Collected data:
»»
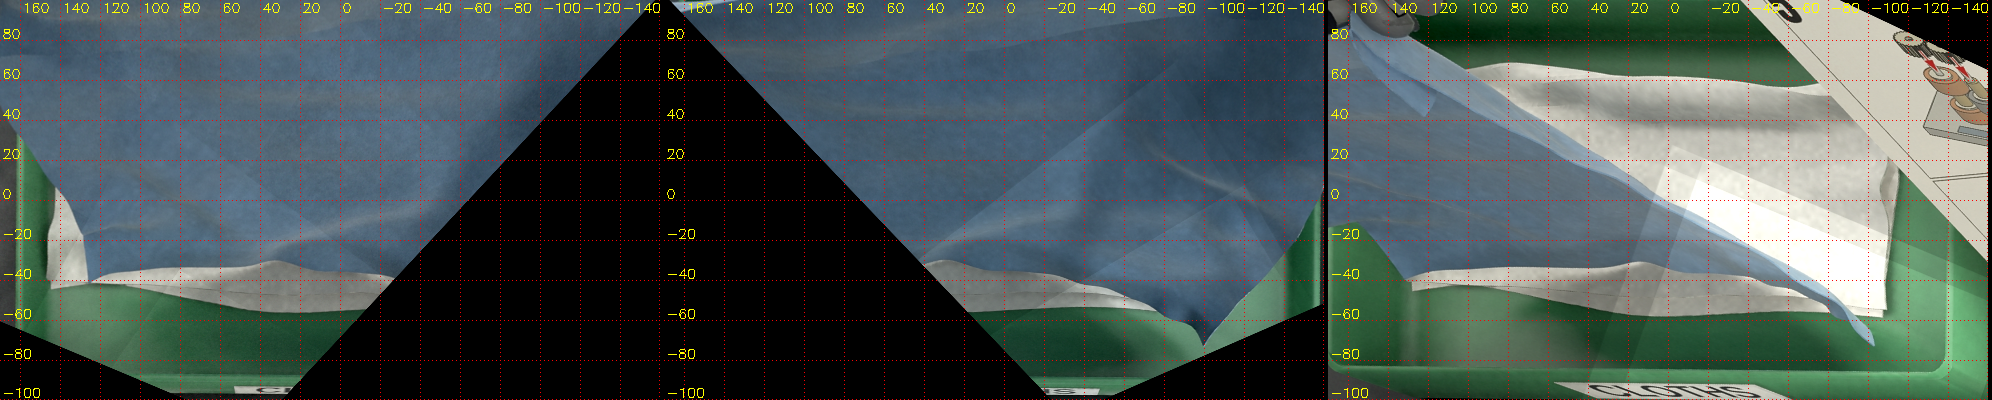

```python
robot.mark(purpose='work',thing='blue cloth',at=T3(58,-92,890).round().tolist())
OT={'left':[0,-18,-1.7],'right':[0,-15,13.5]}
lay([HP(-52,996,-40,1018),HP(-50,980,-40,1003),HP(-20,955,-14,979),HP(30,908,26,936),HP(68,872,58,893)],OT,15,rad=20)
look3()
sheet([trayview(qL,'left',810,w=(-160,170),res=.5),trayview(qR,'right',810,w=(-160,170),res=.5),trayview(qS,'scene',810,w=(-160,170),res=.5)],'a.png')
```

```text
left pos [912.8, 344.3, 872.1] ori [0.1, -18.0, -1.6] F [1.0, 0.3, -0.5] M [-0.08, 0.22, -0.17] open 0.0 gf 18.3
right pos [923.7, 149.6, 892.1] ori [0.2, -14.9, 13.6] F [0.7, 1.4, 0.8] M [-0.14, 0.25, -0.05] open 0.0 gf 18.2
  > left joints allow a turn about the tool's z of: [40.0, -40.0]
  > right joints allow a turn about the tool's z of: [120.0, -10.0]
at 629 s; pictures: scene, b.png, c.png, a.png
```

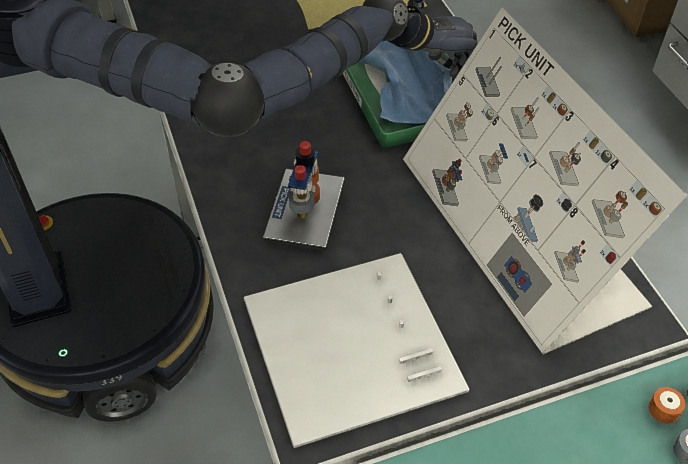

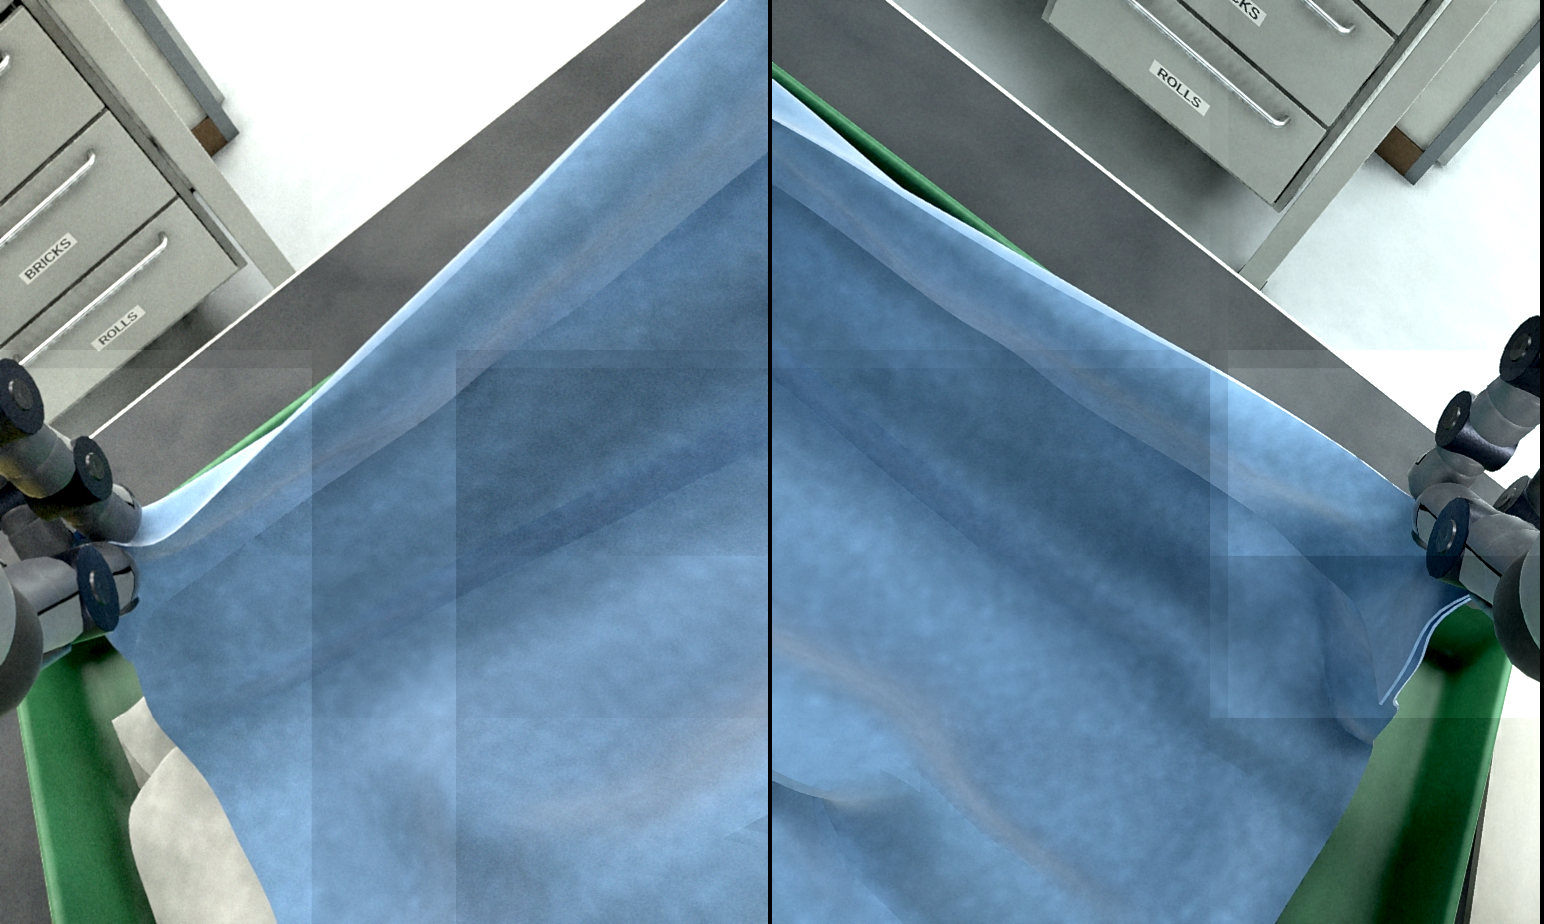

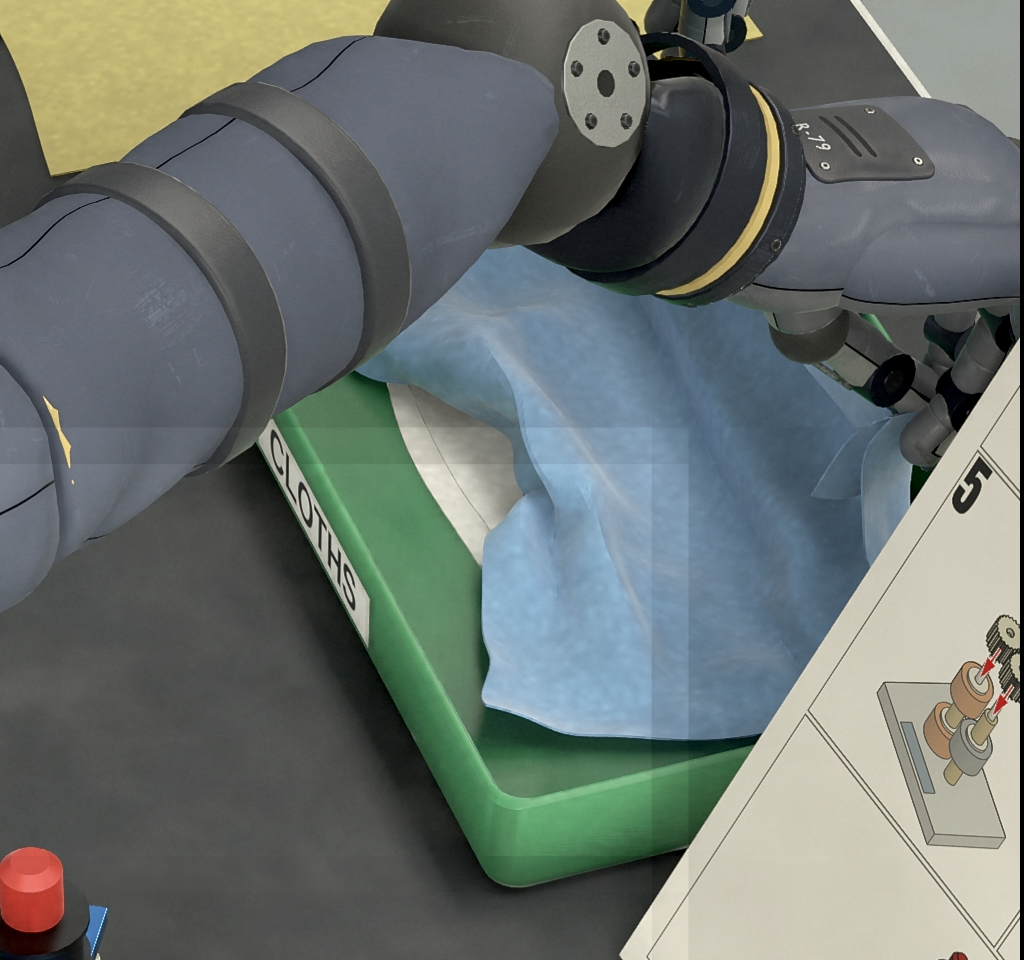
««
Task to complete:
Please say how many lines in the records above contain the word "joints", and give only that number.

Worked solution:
2